Does that mean it can run at 10k continuously and that is the highest level of highs I will be able to get?
mikehende wrote:
Does that mean it can run at 10k continuously and that is the highest level of highs I will be able to get?
From the frequency response it would appear that you only get around half the level that you should at 10k (compared to 2k) and the response drops rapidly after that. However, you'll still get something at 15kHz but nothing like as much as you should. This is a separate issue to power handling - MarkPAMan is probably more experienced than most with those 22A drivers so could probably tell you the optimum size amp to use with them.
MarkPAman wrote:It's 20+years since I stopped working for the UK's biggest Peavey dealer, but there's a few things I still remember about their horns
What James said Mark, if you can advise me on how to properly optimize the 22A driver when I get it would be nice?

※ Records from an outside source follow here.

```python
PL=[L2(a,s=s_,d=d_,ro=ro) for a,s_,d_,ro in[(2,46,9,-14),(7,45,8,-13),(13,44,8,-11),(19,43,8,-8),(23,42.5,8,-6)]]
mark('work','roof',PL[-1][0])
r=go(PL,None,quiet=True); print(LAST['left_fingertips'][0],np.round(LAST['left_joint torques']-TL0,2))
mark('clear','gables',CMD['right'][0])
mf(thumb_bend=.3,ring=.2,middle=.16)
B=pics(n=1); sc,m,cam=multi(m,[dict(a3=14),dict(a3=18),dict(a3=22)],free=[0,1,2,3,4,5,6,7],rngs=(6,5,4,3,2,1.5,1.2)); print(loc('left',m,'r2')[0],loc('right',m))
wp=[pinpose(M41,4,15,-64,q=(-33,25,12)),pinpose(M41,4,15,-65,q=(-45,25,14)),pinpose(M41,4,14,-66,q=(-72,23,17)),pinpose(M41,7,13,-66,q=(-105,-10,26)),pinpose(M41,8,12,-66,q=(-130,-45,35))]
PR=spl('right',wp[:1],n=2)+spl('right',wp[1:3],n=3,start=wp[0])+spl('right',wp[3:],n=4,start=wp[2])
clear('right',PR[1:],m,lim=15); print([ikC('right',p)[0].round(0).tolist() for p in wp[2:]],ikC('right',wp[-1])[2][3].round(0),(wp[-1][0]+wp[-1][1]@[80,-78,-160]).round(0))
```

Also, I was told that "Peavy made a near copy of the JBL 2404", would you happened to know what model of Peavey that was please?
MarkPAman wrote:It's 20+years since I stopped working for the UK's biggest Peavey dealer, but there's a few things I still remember about their horns./quote]
What James said Mark, if you can advise me on how to properly optimize the 22A driver when I get it would be nice? Also, I was told that "Peavy made a near copy of the JBL 2404", would you happened to know what model of Peavey that was please?
I have a vague memory that the people Mark worked for used a CS400 amp for the highs on smaller systems like yours with the plug-in crossover modules but I could easily be wrong. I used to help them out occasionally but we're talking 25-30 years ago here.